String text = String.format("%1$s (%2$s)", item.title, item.unreadCount);

    builder.setLength(0);
    builder.append(item.title).append(" (").append(item.unreadCount).append(")");
    holder.label.setText(builder.toString());
    holder.icon.setImageResource(item.isLabel ? R.drawable.folder : R.drawable.file );

    return convertView;
}


String text = String.format("%1$s (%2$s)", item.title, item.unreadCount); May be String.format() creates a lot of intermediate strings that pollutes the GC. Try StringBuilder and try to cache string it builds. Also as @tmho said try holder.icon.setImageDrawable(); instead of holder.icon.setImageResource(); because setImageResource() creates Drawable object each time. And each Drawable is about 50-60 bytes. It seems like heave bitmap isn't duplicated in this case, just drawable container but it may be enough to cause periodical GC calls.

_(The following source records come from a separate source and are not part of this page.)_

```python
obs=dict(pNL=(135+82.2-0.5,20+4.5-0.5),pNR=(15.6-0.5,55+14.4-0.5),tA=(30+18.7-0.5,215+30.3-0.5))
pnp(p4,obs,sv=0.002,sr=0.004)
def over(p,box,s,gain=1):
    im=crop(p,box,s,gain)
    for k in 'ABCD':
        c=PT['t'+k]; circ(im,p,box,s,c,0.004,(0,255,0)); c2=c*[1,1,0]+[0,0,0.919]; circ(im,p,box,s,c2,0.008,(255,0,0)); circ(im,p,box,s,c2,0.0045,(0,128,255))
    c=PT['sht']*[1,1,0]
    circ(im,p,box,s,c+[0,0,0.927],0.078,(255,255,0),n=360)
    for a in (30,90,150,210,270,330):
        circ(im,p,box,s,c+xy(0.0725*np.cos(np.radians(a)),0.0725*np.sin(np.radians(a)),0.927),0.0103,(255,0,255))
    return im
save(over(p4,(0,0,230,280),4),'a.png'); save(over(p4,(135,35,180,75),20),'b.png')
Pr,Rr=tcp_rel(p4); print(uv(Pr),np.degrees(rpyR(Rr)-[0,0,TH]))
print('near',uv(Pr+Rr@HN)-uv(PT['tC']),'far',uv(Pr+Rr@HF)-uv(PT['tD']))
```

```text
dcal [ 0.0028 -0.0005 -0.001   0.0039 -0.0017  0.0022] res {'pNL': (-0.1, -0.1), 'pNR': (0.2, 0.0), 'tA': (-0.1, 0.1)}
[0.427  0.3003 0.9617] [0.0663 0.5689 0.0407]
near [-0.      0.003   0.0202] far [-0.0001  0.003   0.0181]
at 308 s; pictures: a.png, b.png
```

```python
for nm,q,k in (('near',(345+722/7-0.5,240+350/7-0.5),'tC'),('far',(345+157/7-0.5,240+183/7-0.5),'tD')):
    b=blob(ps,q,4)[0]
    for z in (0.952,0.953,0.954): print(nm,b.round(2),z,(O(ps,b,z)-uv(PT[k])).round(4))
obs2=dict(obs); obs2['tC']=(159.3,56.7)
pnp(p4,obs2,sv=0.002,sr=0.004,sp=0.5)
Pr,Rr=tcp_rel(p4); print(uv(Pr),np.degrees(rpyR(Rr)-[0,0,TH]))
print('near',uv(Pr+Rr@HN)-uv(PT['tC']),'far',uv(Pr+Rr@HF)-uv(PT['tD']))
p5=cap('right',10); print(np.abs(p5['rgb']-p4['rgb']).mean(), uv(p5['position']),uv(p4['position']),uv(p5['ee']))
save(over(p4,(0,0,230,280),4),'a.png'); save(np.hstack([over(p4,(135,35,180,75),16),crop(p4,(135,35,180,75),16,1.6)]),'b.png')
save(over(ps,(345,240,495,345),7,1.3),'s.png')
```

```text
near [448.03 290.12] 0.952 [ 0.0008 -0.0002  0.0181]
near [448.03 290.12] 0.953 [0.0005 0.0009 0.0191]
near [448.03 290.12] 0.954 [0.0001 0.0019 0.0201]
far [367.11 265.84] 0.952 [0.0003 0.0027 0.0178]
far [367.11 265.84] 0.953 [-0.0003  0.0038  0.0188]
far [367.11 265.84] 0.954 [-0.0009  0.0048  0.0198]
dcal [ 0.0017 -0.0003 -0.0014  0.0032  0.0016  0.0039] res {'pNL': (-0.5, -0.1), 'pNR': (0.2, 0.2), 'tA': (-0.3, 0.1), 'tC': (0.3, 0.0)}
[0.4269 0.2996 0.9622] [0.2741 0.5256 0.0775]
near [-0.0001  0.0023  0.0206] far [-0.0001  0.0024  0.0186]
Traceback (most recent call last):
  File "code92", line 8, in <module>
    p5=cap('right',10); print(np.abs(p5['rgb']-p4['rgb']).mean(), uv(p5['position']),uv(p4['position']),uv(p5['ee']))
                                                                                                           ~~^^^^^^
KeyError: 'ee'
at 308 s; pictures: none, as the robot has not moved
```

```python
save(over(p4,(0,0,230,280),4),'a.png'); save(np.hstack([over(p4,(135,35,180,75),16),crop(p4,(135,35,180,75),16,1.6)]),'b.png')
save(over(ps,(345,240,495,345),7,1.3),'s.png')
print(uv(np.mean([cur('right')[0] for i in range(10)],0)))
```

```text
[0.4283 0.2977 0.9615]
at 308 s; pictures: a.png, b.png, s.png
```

try holder.icon.setImageBitmap(); instead of holder.icon.setImageResource();


This begins with 4.4.4 KitKat update. Rerun code already normal code on it and this problem appeared. ListView is completely unusable now due to very slow scroll. (Nexus 4)

And I'm not using any formatters on it.

When View is being scrolled numerous GC message appears.


I got similar question, my listview will show images from internet, and save them on SD card. When app launch later, local image will be used, then when i scroll the listview, lots of GC appear on logcat, and the view will stuns slightly.

I noticed that when app was launched first time, with images all from internet, the listview shows normally.

By the way, I used the android-imagedownloader from http://code.google.com/p/android-imagedownloader/, and add some local file cache code.

So here is my solution, when it loads image from local file, i will add the bitmap object to memory cache(a static HashMap), after that, when the listview scroll up and down, it will get image from memory cache, and lots GC did not happen again.